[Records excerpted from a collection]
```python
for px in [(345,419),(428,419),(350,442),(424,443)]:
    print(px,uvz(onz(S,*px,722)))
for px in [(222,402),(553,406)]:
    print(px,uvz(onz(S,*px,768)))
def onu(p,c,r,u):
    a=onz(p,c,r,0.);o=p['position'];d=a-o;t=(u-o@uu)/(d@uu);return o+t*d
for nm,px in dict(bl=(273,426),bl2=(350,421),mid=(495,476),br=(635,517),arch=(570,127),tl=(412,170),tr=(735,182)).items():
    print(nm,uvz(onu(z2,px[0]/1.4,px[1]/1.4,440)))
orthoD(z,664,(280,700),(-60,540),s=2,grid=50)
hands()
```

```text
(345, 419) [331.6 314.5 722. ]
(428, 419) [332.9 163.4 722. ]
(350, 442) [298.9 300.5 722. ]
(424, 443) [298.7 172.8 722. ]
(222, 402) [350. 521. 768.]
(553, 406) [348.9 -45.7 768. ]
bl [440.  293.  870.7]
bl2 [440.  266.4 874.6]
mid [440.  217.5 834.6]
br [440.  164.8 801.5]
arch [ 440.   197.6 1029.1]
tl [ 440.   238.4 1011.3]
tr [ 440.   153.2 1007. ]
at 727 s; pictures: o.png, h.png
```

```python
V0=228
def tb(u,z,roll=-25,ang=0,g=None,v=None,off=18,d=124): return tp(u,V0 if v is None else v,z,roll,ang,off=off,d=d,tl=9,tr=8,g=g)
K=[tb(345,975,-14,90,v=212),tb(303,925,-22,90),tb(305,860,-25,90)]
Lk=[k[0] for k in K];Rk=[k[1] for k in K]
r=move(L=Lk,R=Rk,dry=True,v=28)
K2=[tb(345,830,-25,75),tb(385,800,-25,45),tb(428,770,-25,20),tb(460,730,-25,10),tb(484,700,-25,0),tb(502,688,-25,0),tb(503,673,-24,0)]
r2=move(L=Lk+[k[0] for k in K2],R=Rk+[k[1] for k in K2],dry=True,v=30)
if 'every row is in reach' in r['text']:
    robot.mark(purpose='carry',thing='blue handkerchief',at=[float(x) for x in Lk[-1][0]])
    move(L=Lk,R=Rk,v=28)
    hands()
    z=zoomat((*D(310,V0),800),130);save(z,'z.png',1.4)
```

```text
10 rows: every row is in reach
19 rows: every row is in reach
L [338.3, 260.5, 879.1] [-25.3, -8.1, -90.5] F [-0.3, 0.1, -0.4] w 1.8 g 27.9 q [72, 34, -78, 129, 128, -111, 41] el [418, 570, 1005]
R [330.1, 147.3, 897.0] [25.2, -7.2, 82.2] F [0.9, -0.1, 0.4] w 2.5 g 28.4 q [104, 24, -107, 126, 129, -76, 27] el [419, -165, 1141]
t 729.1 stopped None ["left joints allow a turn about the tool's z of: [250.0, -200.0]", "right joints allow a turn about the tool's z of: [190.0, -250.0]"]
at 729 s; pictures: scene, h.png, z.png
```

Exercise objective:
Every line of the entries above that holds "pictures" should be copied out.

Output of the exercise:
at 727 s; pictures: o.png, h.png
at 729 s; pictures: scene, h.png, z.png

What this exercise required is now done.